Alzheimer’s experts who have not been involved in the study have been interested in the idea that infections, even the mild asymptomatic ones, may produce a huge reaction that leaves remnants in the brain, causing Alzheimer’s. This could explain the origins of the hard little balls of plaque present in the brains of people with Alzheimer’s – something that has long been a mystery.
This idea, while certainly revolutionary, makes sense, according to the Harvard groups’ research, which was published in the journal Science Translational Medicine. If the hypothesis holds up to scrutiny, the implications for preventing and treating this degenerative disease are incredible.
According to the Harvard research, a virus, fungus or bacterium that gets into the brain passes through the blood-brain barrier, a membrane that becomes leaky as people age. The brain’s defenses rush in to stop this invasion by making a sticky cage out of proteins called beta amyloids. The virus or whatever is invading, becomes trapped in this cage and dies. What is left behind is the cage, which forms the plaque that identifies Alzheimer’s.
The group was able to confirm this hypothesis by using neurons growing in petri dishes, as well as in yeast, flies, roundworms and mice. There is plenty of work and research to be done to further these same tests in humans, but plans and funding are currently in the works, focusing on a multicenter project that will examine human brains.
Scientists and doctors are intrigued at the study and its results, and have lauded its efforts. “It’s interesting and provocative,” said Dr.
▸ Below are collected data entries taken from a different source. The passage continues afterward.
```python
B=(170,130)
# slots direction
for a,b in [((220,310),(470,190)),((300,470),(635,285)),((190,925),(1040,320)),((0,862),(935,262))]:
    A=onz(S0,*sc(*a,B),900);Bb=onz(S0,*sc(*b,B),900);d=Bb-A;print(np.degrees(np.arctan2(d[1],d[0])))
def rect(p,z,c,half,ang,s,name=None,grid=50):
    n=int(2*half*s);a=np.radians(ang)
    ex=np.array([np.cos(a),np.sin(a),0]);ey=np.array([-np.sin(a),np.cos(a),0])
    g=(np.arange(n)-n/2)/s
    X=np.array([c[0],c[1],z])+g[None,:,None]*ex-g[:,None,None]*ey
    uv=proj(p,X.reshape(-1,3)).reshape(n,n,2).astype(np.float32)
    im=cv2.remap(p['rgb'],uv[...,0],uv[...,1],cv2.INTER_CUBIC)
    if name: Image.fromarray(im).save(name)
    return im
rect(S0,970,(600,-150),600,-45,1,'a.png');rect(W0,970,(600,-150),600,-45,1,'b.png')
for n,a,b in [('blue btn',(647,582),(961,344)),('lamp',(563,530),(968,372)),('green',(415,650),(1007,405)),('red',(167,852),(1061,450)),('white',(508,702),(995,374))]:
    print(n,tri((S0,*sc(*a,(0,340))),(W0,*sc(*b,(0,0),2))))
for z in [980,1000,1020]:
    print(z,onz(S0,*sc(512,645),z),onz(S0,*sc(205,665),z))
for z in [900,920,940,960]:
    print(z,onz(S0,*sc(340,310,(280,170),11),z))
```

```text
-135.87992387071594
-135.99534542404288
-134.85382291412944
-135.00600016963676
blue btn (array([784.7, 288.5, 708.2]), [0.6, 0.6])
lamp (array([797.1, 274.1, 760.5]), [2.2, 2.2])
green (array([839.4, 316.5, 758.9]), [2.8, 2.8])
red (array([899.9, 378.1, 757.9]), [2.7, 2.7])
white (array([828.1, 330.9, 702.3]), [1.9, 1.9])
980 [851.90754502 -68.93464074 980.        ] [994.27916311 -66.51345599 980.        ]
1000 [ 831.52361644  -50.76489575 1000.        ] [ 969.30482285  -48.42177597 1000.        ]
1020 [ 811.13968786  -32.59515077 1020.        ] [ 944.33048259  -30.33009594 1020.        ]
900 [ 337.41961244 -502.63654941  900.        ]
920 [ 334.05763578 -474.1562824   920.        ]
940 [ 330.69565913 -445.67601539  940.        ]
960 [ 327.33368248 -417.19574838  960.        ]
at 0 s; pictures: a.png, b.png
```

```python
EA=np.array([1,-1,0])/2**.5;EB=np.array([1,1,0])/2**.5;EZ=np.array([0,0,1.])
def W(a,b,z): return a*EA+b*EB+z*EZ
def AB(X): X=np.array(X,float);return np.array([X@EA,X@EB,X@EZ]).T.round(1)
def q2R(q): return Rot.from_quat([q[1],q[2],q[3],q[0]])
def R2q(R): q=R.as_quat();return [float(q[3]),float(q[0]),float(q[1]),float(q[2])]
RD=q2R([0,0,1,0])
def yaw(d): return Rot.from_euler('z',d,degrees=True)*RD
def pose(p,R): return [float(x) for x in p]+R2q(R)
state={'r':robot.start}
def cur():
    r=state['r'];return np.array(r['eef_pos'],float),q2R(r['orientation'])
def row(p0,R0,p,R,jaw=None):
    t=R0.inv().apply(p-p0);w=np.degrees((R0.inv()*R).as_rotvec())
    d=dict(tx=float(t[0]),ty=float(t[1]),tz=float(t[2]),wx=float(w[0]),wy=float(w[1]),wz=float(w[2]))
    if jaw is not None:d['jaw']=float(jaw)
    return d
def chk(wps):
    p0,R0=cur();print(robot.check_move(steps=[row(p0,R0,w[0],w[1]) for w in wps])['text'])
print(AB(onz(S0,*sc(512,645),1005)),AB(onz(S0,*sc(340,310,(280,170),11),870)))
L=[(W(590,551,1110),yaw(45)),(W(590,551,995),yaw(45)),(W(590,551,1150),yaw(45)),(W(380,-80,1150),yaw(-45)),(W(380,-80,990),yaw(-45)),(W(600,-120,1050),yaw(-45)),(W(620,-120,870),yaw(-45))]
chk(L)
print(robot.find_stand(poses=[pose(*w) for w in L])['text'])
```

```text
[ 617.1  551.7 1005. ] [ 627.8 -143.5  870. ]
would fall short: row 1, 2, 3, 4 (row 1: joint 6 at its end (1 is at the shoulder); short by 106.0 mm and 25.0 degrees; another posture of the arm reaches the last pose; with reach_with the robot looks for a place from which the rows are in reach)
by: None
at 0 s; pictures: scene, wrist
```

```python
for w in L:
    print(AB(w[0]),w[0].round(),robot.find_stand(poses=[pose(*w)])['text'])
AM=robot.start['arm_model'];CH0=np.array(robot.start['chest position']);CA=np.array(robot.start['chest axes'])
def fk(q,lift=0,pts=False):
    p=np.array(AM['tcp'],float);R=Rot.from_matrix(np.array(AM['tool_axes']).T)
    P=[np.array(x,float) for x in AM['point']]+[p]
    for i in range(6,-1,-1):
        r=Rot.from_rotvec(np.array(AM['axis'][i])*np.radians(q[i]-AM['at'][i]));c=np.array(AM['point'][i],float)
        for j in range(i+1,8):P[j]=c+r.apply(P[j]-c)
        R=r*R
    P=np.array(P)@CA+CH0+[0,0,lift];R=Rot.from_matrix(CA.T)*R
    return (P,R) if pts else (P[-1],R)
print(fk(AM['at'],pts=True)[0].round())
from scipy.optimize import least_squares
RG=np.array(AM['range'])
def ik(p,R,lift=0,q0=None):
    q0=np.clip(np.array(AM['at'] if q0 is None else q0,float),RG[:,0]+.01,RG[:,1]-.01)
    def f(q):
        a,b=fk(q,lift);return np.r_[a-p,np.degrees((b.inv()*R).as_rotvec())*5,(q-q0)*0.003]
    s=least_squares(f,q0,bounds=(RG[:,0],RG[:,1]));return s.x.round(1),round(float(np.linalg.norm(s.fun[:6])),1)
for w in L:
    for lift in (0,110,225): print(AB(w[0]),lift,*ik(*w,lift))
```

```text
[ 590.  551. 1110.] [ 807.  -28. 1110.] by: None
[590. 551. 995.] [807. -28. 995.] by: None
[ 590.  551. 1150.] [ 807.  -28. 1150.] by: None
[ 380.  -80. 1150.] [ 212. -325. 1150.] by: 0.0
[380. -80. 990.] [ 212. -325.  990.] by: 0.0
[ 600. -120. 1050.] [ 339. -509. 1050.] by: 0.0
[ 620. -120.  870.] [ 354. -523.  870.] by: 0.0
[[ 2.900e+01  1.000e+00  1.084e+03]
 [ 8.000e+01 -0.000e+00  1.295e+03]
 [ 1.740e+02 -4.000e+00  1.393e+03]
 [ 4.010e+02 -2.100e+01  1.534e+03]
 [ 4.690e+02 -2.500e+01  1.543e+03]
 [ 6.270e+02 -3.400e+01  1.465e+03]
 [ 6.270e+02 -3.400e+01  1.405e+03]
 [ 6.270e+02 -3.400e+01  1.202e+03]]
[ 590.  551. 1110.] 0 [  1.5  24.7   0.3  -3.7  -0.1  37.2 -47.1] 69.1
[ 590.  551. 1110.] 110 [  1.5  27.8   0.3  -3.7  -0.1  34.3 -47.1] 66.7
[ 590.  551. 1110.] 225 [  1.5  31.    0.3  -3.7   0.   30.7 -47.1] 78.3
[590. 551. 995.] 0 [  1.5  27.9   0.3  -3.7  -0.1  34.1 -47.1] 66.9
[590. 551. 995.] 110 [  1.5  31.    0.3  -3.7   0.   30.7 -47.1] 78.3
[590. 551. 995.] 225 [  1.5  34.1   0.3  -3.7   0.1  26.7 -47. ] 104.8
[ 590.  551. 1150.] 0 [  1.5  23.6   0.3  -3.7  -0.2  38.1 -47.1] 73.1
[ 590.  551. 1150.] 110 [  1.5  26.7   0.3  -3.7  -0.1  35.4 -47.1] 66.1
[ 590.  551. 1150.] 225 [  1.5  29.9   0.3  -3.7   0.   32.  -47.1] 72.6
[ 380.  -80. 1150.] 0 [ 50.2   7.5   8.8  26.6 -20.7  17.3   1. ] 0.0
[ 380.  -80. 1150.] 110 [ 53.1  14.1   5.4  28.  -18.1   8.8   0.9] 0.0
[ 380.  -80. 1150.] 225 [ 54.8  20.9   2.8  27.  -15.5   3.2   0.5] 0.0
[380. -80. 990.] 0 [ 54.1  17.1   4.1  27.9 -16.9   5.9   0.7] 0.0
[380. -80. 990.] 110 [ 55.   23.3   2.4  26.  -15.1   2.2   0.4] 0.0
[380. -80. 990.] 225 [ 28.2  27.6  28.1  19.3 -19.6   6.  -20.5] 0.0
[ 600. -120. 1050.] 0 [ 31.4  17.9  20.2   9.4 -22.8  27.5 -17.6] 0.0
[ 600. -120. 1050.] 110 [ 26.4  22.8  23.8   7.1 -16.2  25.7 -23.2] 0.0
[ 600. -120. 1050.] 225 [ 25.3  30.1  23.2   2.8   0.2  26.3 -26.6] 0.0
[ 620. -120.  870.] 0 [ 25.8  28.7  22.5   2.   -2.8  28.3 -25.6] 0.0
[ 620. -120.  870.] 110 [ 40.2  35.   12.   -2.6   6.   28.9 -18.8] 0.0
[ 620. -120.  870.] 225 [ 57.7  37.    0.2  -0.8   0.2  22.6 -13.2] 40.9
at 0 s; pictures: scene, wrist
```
Michael W. Weiner, a radiology professor at the University of California, San Francisco, and principal investigator of the Alzheimer’s Disease Neuroimaging Initiative.
The study began when Dr. Robert Moir, of the Harvard Medical School and Massachusetts General Hospital, had an idea regarding the function of amyloid proteins, which are normal brain proteins that have puzzled scientists as to what role they played.
The proteins were originally thought to be just waste matter that accumulated in the brain with age, but Moir noticed that they looked similar to proteins in the immune system. In other parts of the body, the same proteins trap harmful microbes and white blood cells come to clean everything up. Moir thought the amyloids might be a part of this process.
Moir collaborated with Dr. Rudolph Tanzi, also from the Harvard Medical School and Massachusetts General Hospital, in a study funded by the National Institutes of Health and the Cure Alzheimer’s Fund. The goal was to see if amyloid proteins trapped microbes in living animals and if mice that did not have amyloid proteins were more likely to be infected by diseases that amyloids could have prevented.
Following the experiments conducted, Moir and Tanzi had their answers: affirmative. For years, scientists have looked at the plaque in Alzheimer’s patients’ brains as some sort of trash, but few ever bothered to look into other explanations.
Dr. Samuel Gandy, a neurology and psychiatry professor at the Icahn School of Medicine at Mount Sinai Hospital in New York, says that there has been a long and convincing body of research that explains how Alzheimer’s happens. There were a few clues that something else was going on, but they did not make sense.
Weiner points out an example: there were reports that Alzheimer’s patients had higher levels of antibodies to herpes compared to people who did not have the disease. “The suggestion that herpes was causative seemed a bit far-fetched,” Weiner said.
This new study, Gandy and Weiner say, provides what could be the better explanation. Another research conducted by Dr. Berislav Zlokovic, the director of the Zilkha Neurogenetic Institute at the University of Southern California, focusing on the blood-brain barrier also fits well with this new hypothesis.
Of course, this is still all hypothetical and there is more to Alzheimer’s than just the immune system, and plenty of questions to be answered regarding the disease, such as why people who have a mutated gene develop Alzheimer’s at an early age, and why not everyone who has had a brain infection develops this degenerative disease.
The Harvard researchers have a long way to go. The Cure Alzheimer’s Fund is taking a “big, second step,” according to Tanzi, by starting a large-scale project that will use gene sequencing technology to look for microbes in Alzheimer’s patients’ brains and those who don’t have the disease. Researchers will also look for microbes in plaques in human brains.